Filed under: — Ray Bradley @ 6 December 2004

Ray Bradley is Director of the Climate System Research Center (www.paleoclimate.org) at the University of Massachusetts, Amherst and a University Distinguished Professor in the Department of Geosciences. His interests are in climate variability and why climate changes, over a wide range of timescales. He did his graduate work at the Institute of Arctic and Alpine Research, University of Colorado, Boulder. He has written or edited ten books on climatic change, and authored more than 100 refereed articles on the subject. In 2004, he received a Doctor of Science (D.Sc) degree from Southampton University (U.K.) for his contributions to the field of paleoclimatology.

Ray Bradley has been an advisor to various government and international agencies, including the U.S., Swiss, Swedish, and U.K. National Science Foundations, the National Oceanic and Atmospheric Administration (NOAA), the U.S. National Research Council, the Inter-Governmental Panel on Climate Change (IPCC), the US-Russia Working Group on Environmental Protection, and the International Geosphere-Biosphere Program (IGBP), Stockholm.

More information about his research and publication record can be found here.

William M. Connolley

Filed under: — group @ 6 December 2004

When I joined RC, I was a climate modeller with the British Antarctic Survey. Now I’m a software engineer for CSR. I’m still interested in communicating the science of climate change, but can no longer do so at a professional level.

I’m also elsewhere: the wikipedia project is developing into a useful resource, and my profile is User:William_M._Connolley. My personal vanity site is at www.wmconnolley.org.uk.
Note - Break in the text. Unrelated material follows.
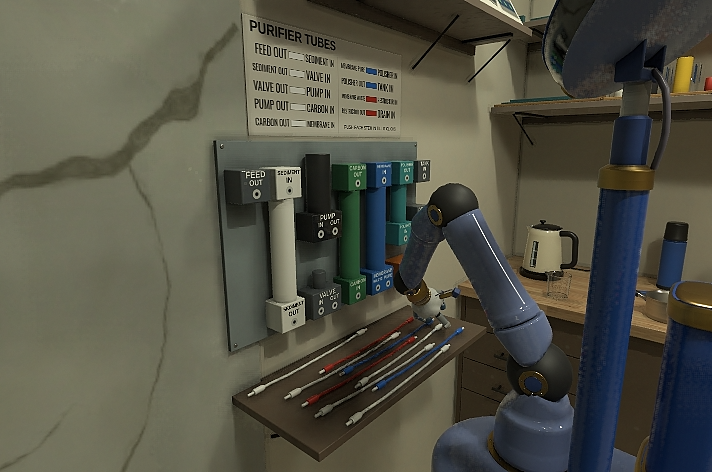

One of the people in the picture is me. Guess which.

ps: all my contributions online are released under the GFDL, unless I explicitly note otherwise.

Stefan Rahmstorf

Filed under: — stefan @ 6 December 2004

Stefan Rahmstorf

A physicist and oceanographer by training, Stefan Rahmstorf has moved from early work in general relativity theory to working on climate issues.

He has done research at the New Zealand Oceanographic Institute, at the Institute of Marine Science in Kiel and since 1996 at the Potsdam Institute for Climate Impact Research in Germany (in Potsdam near Berlin).

His work focuses on the role of ocean currents in climate change, past and present.

In 1999 Rahmstorf was awarded the $ 1 million Centennial Fellowship Award of the US-based James S. McDonnell foundation.

Since 2000 he teaches physics of the oceans as a professor at Potsdam University.

Rahmstorf is a member of the Advisory Council on Global Change of the German government and of the Academia Europaea. He is a lead author of the paleoclimate chapter of the 4th assessment report of the IPCC.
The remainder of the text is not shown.